Pathology and gross necropsy findings were consistent with expected transient inflammatory infiltrate seen during wound healing. The identified histologic features of mucosal denudement accompanied by submucosal fibrin, edema, hemorrhage, and congestion were consistent with mild trauma to the mucosal surface shortly before euthanasia. In total, histopathology did not reveal any unexpected findings as the prostatic tissue response to the stent seen in this investigation was consistent with what has been observed in earlier studies [2, 7, 20]. These observations do not elicit any safety concerns with FloStent implantation or removal. Additionally, the current study did not show the same histologic changes demonstrated with the long-term use of the Urolume stent, specifically, no prominent plasma cells, no polypoid hyperplasia, and no keratinizing squamous metaplasia [25].

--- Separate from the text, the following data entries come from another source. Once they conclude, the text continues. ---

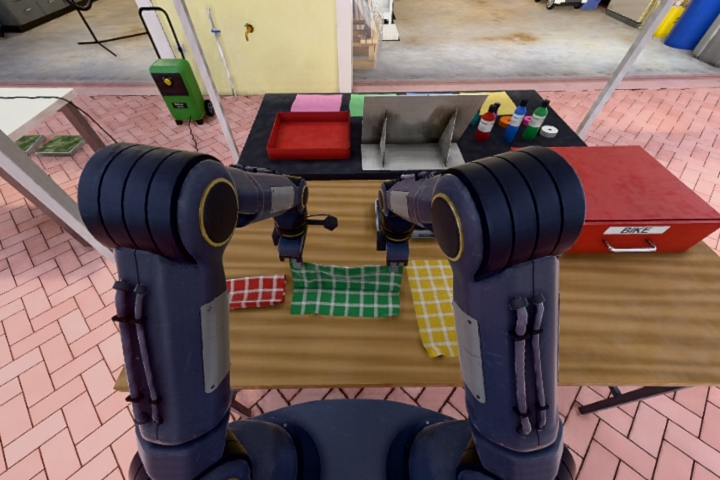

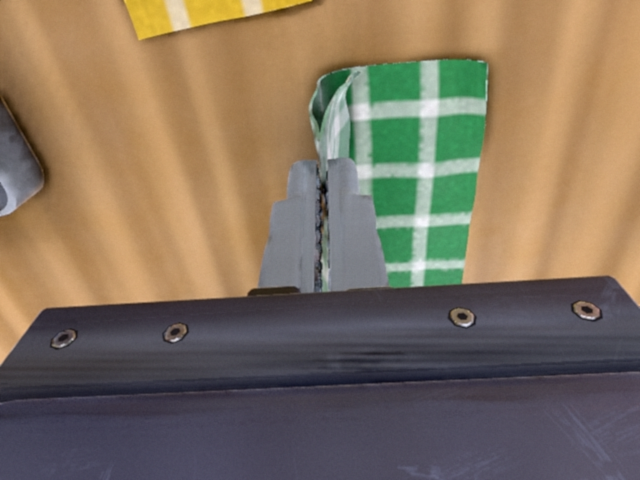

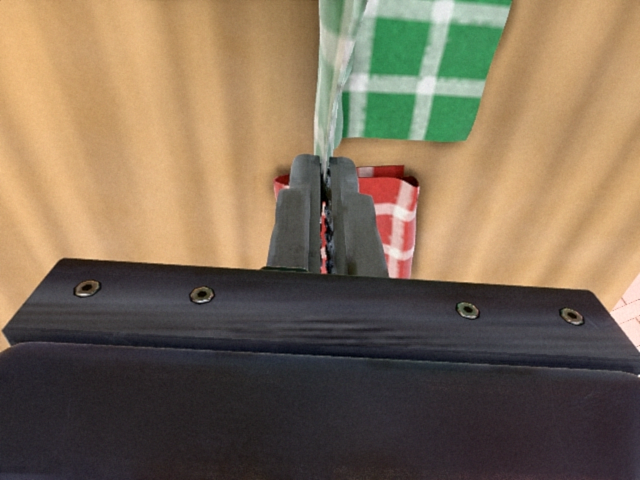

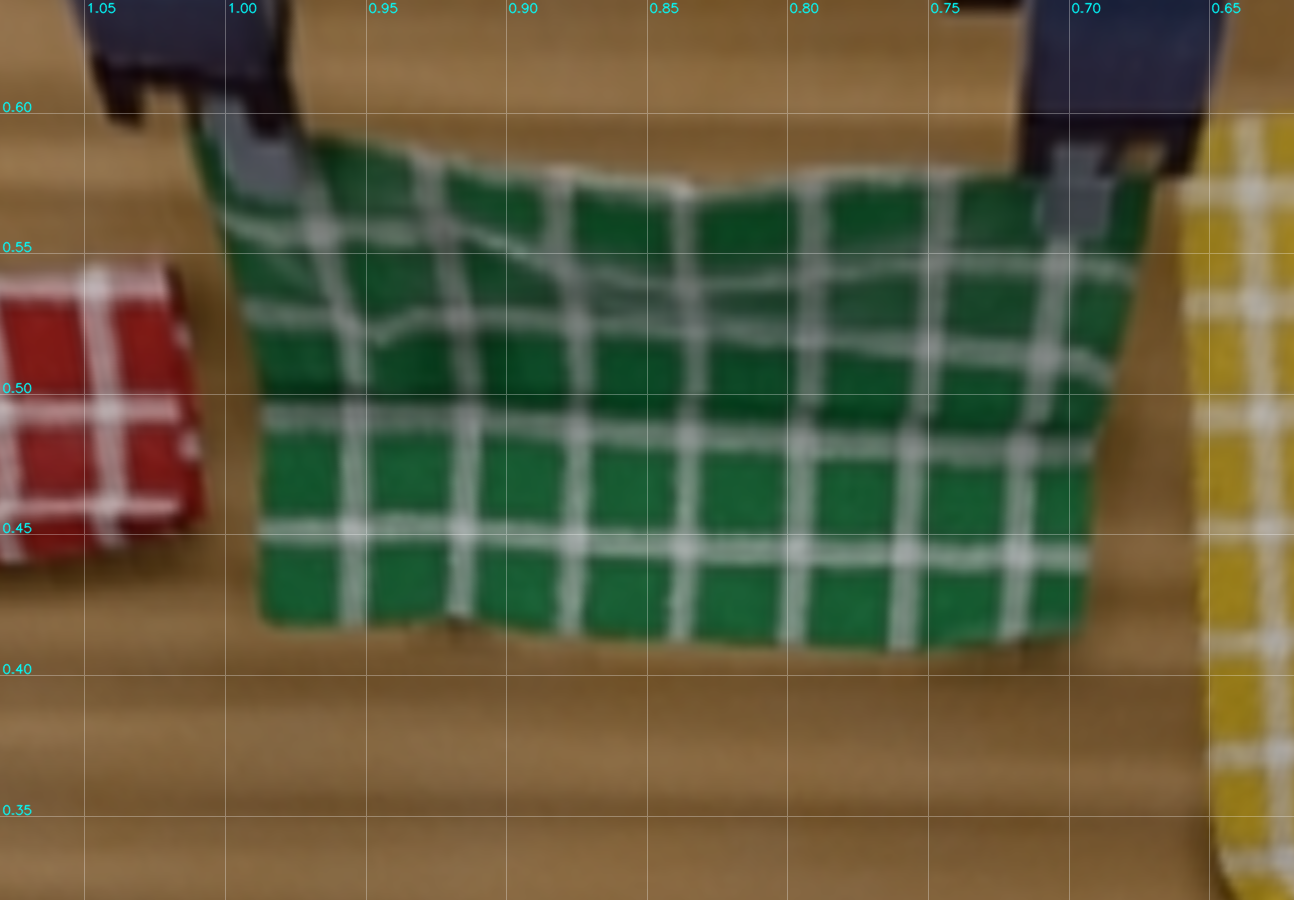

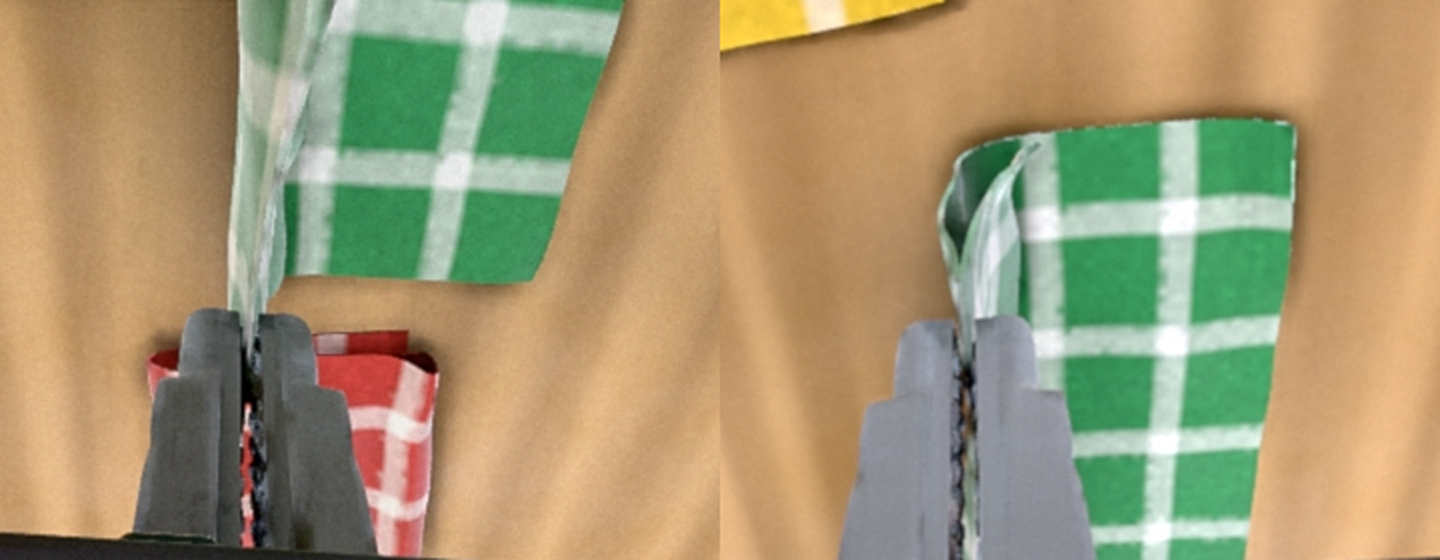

Previously conducted studies have yielded similar findings, demonstrating the safety and feasibility of implanting a retrievable nitinol stent in a canine model [2, 7, 20]. In a study on 13 healthy canines, Yoon et al. (2006) found that the stent-induced urethral dilation and prostatic glandular atrophy persisted up to eight weeks after implant removal [7]. Crisostomo et al. conducted a study on 8 healthy beagles, which found marked enlargement of the prostatic urethral lumen and no impairment of urinary flow during a two-month follow-up. Additionally, the investigators of this study also had difficulty deploying the stent in one case as the urethral lumen of this animal was too narrow, further highlighting the difference and added difficulty of stent placement in canines versus humans [2]. In the study by Yoon et al. (2010), BPH was induced in eight beagles who were then implanted with a retrievable, barbed stent, which demonstrated increased prostatic urethra diameters immediately after and eight weeks after stent removal, in addition to extensive prostatic glandular atrophy [20]. These studies also all showed that stent retrieval can successfully be performed in the majority of cases [2, 7, 20]. Though human trials with the FloStent are required, the feasibility, safety, and efficacy of similar devices have been demonstrated in recent studies on men with BPH, with continued improvement in patient outcomes seen up to three years [16, 26,27,28,29]. Such findings show the promise and potential place in BPH therapy of these minimally invasive implants.

A limitation of the current study is that the FloStent was used in a healthy animal model, in relatively young dogs without clinical BPH; therefore, further evaluation is required to determine if its effects are consistent in men with BPH. In addition, the histological characteristics of a canine is different than those of a human, adding uncertainty as to whether or not the histologic response seen in this study will be the same in humans [20, 30]. There was also no control or comparator group, and the FloStent will eventually need to be compared to either a sham control or other BPH interventions currently used in practice. When this implant is evaluated in human trials, investigators will also need to measure patient-reported outcomes, quality of life, and other outcomes that cannot be reliably measured in animals (e.g., sexual function and foreign body sensation) [7]. Lastly, studies with greater follow-up periods are needed to ensure that the efficacy and safety of this device are sustained for long term.

Conclusion

The FloStent System performed well in a healthy canine model, demonstrating consistent deliverability, tolerability, and retrievability. A novel fluoroscopic technique was employed; results suggest that implantation via the working channel of a flexible cystoscope may be feasible in humans. No clinically significant AEs, abnormal clinical observations, or clinical pathology results attributable to the test article were encountered. Gross pathology and histopathological findings were consistent with minimal trauma caused by the implant procedures.